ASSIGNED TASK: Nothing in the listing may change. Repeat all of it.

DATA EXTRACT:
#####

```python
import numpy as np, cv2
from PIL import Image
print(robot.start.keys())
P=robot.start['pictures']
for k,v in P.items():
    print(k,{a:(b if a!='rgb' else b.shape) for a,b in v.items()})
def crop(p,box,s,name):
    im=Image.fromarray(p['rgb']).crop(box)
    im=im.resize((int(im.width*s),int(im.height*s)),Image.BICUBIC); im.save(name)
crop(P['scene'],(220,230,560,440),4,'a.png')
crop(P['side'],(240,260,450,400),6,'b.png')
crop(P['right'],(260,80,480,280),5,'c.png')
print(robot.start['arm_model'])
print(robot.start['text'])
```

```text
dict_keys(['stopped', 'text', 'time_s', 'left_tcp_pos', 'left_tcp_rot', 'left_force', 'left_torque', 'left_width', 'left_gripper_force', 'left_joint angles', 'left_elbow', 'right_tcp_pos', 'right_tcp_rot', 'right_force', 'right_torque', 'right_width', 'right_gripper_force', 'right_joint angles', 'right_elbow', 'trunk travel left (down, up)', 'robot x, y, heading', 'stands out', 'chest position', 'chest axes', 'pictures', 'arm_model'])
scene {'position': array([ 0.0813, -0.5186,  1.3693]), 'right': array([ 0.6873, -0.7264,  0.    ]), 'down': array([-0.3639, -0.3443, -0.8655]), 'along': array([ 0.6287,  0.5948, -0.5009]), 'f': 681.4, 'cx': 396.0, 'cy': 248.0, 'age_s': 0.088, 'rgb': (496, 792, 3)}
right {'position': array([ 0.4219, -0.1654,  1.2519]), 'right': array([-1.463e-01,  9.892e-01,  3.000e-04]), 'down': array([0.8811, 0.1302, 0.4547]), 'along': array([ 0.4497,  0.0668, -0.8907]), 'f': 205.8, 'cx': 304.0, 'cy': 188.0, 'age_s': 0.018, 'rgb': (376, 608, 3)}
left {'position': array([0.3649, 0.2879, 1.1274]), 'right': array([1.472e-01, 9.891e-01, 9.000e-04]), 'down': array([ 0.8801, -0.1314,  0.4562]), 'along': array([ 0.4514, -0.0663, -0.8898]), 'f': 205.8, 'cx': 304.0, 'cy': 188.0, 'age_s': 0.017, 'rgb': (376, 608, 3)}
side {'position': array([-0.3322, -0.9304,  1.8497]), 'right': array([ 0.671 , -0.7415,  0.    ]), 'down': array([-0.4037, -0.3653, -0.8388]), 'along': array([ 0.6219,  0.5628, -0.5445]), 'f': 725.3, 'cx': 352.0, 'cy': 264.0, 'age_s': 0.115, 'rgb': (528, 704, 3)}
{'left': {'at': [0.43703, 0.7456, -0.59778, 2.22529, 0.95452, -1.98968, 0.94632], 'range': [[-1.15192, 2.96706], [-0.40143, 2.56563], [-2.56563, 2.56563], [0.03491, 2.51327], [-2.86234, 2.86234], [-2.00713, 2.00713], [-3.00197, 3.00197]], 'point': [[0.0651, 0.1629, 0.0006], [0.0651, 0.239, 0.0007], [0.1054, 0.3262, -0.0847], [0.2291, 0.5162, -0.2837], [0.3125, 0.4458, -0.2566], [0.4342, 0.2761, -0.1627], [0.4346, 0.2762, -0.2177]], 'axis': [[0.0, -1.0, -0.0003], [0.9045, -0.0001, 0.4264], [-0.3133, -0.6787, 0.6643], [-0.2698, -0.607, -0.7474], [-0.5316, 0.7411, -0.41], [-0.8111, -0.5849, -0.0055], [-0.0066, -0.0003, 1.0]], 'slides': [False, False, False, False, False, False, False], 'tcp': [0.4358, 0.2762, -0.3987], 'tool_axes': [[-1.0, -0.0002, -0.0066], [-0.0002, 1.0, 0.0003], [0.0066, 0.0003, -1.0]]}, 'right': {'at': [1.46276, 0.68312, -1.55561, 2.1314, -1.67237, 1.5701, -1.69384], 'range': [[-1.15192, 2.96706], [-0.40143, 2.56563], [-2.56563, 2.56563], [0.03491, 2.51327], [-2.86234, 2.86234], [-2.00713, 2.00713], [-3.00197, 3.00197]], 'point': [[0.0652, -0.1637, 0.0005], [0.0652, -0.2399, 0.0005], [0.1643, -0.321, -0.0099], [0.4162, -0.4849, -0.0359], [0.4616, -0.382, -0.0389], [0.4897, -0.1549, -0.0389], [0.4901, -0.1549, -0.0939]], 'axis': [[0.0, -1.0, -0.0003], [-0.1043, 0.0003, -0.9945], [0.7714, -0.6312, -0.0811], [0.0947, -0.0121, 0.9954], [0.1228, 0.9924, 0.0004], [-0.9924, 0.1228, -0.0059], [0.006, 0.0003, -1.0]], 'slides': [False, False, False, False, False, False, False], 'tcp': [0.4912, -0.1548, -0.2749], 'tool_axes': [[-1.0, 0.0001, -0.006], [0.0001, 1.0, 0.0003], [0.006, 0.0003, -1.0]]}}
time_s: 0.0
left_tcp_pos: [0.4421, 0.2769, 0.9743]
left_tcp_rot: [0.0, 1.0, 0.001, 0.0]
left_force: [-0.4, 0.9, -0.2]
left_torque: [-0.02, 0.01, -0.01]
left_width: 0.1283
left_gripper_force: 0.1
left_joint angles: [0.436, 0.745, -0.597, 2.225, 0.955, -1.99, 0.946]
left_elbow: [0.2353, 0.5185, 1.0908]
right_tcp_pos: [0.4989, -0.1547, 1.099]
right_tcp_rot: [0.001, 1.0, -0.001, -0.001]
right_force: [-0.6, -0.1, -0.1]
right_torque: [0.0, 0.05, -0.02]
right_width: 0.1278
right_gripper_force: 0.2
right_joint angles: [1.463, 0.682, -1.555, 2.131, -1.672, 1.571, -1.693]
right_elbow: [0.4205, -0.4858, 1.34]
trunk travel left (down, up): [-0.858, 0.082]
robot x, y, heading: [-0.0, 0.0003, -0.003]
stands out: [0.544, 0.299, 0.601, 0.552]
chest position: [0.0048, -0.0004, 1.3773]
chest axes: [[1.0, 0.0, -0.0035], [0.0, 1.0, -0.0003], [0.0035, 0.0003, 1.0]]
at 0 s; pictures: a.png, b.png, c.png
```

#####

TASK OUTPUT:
```python
import numpy as np, cv2
from PIL import Image
print(robot.start.keys())
P=robot.start['pictures']
for k,v in P.items():
    print(k,{a:(b if a!='rgb' else b.shape) for a,b in v.items()})
def crop(p,box,s,name):
    im=Image.fromarray(p['rgb']).crop(box)
    im=im.resize((int(im.width*s),int(im.height*s)),Image.BICUBIC); im.save(name)
crop(P['scene'],(220,230,560,440),4,'a.png')
crop(P['side'],(240,260,450,400),6,'b.png')
crop(P['right'],(260,80,480,280),5,'c.png')
print(robot.start['arm_model'])
print(robot.start['text'])
```

```text
dict_keys(['stopped', 'text', 'time_s', 'left_tcp_pos', 'left_tcp_rot', 'left_force', 'left_torque', 'left_width', 'left_gripper_force', 'left_joint angles', 'left_elbow', 'right_tcp_pos', 'right_tcp_rot', 'right_force', 'right_torque', 'right_width', 'right_gripper_force', 'right_joint angles', 'right_elbow', 'trunk travel left (down, up)', 'robot x, y, heading', 'stands out', 'chest position', 'chest axes', 'pictures', 'arm_model'])
scene {'position': array([ 0.0813, -0.5186,  1.3693]), 'right': array([ 0.6873, -0.7264,  0.    ]), 'down': array([-0.3639, -0.3443, -0.8655]), 'along': array([ 0.6287,  0.5948, -0.5009]), 'f': 681.4, 'cx': 396.0, 'cy': 248.0, 'age_s': 0.088, 'rgb': (496, 792, 3)}
right {'position': array([ 0.4219, -0.1654,  1.2519]), 'right': array([-1.463e-01,  9.892e-01,  3.000e-04]), 'down': array([0.8811, 0.1302, 0.4547]), 'along': array([ 0.4497,  0.0668, -0.8907]), 'f': 205.8, 'cx': 304.0, 'cy': 188.0, 'age_s': 0.018, 'rgb': (376, 608, 3)}
left {'position': array([0.3649, 0.2879, 1.1274]), 'right': array([1.472e-01, 9.891e-01, 9.000e-04]), 'down': array([ 0.8801, -0.1314,  0.4562]), 'along': array([ 0.4514, -0.0663, -0.8898]), 'f': 205.8, 'cx': 304.0, 'cy': 188.0, 'age_s': 0.017, 'rgb': (376, 608, 3)}
side {'position': array([-0.3322, -0.9304,  1.8497]), 'right': array([ 0.671 , -0.7415,  0.    ]), 'down': array([-0.4037, -0.3653, -0.8388]), 'along': array([ 0.6219,  0.5628, -0.5445]), 'f': 725.3, 'cx': 352.0, 'cy': 264.0, 'age_s': 0.115, 'rgb': (528, 704, 3)}
{'left': {'at': [0.43703, 0.7456, -0.59778, 2.22529, 0.95452, -1.98968, 0.94632], 'range': [[-1.15192, 2.96706], [-0.40143, 2.56563], [-2.56563, 2.56563], [0.03491, 2.51327], [-2.86234, 2.86234], [-2.00713, 2.00713], [-3.00197, 3.00197]], 'point': [[0.0651, 0.1629, 0.0006], [0.0651, 0.239, 0.0007], [0.1054, 0.3262, -0.0847], [0.2291, 0.5162, -0.2837], [0.3125, 0.4458, -0.2566], [0.4342, 0.2761, -0.1627], [0.4346, 0.2762, -0.2177]], 'axis': [[0.0, -1.0, -0.0003], [0.9045, -0.0001, 0.4264], [-0.3133, -0.6787, 0.6643], [-0.2698, -0.607, -0.7474], [-0.5316, 0.7411, -0.41], [-0.8111, -0.5849, -0.0055], [-0.0066, -0.0003, 1.0]], 'slides': [False, False, False, False, False, False, False], 'tcp': [0.4358, 0.2762, -0.3987], 'tool_axes': [[-1.0, -0.0002, -0.0066], [-0.0002, 1.0, 0.0003], [0.0066, 0.0003, -1.0]]}, 'right': {'at': [1.46276, 0.68312, -1.55561, 2.1314, -1.67237, 1.5701, -1.69384], 'range': [[-1.15192, 2.96706], [-0.40143, 2.56563], [-2.56563, 2.56563], [0.03491, 2.51327], [-2.86234, 2.86234], [-2.00713, 2.00713], [-3.00197, 3.00197]], 'point': [[0.0652, -0.1637, 0.0005], [0.0652, -0.2399, 0.0005], [0.1643, -0.321, -0.0099], [0.4162, -0.4849, -0.0359], [0.4616, -0.382, -0.0389], [0.4897, -0.1549, -0.0389], [0.4901, -0.1549, -0.0939]], 'axis': [[0.0, -1.0, -0.0003], [-0.1043, 0.0003, -0.9945], [0.7714, -0.6312, -0.0811], [0.0947, -0.0121, 0.9954], [0.1228, 0.9924, 0.0004], [-0.9924, 0.1228, -0.0059], [0.006, 0.0003, -1.0]], 'slides': [False, False, False, False, False, False, False], 'tcp': [0.4912, -0.1548, -0.2749], 'tool_axes': [[-1.0, 0.0001, -0.006], [0.0001, 1.0, 0.0003], [0.006, 0.0003, -1.0]]}}
time_s: 0.0
left_tcp_pos: [0.4421, 0.2769, 0.9743]
left_tcp_rot: [0.0, 1.0, 0.001, 0.0]
left_force: [-0.4, 0.9, -0.2]
left_torque: [-0.02, 0.01, -0.01]
left_width: 0.1283
left_gripper_force: 0.1
left_joint angles: [0.436, 0.745, -0.597, 2.225, 0.955, -1.99, 0.946]
left_elbow: [0.2353, 0.5185, 1.0908]
right_tcp_pos: [0.4989, -0.1547, 1.099]
right_tcp_rot: [0.001, 1.0, -0.001, -0.001]
right_force: [-0.6, -0.1, -0.1]
right_torque: [0.0, 0.05, -0.02]
right_width: 0.1278
right_gripper_force: 0.2
right_joint angles: [1.463, 0.682, -1.555, 2.131, -1.672, 1.571, -1.693]
right_elbow: [0.4205, -0.4858, 1.34]
trunk travel left (down, up): [-0.858, 0.082]
robot x, y, heading: [-0.0, 0.0003, -0.003]
stands out: [0.544, 0.299, 0.601, 0.552]
chest position: [0.0048, -0.0004, 1.3773]
chest axes: [[1.0, 0.0, -0.0035], [0.0, 1.0, -0.0003], [0.0035, 0.0003, 1.0]]
at 0 s; pictures: a.png, b.png, c.png
```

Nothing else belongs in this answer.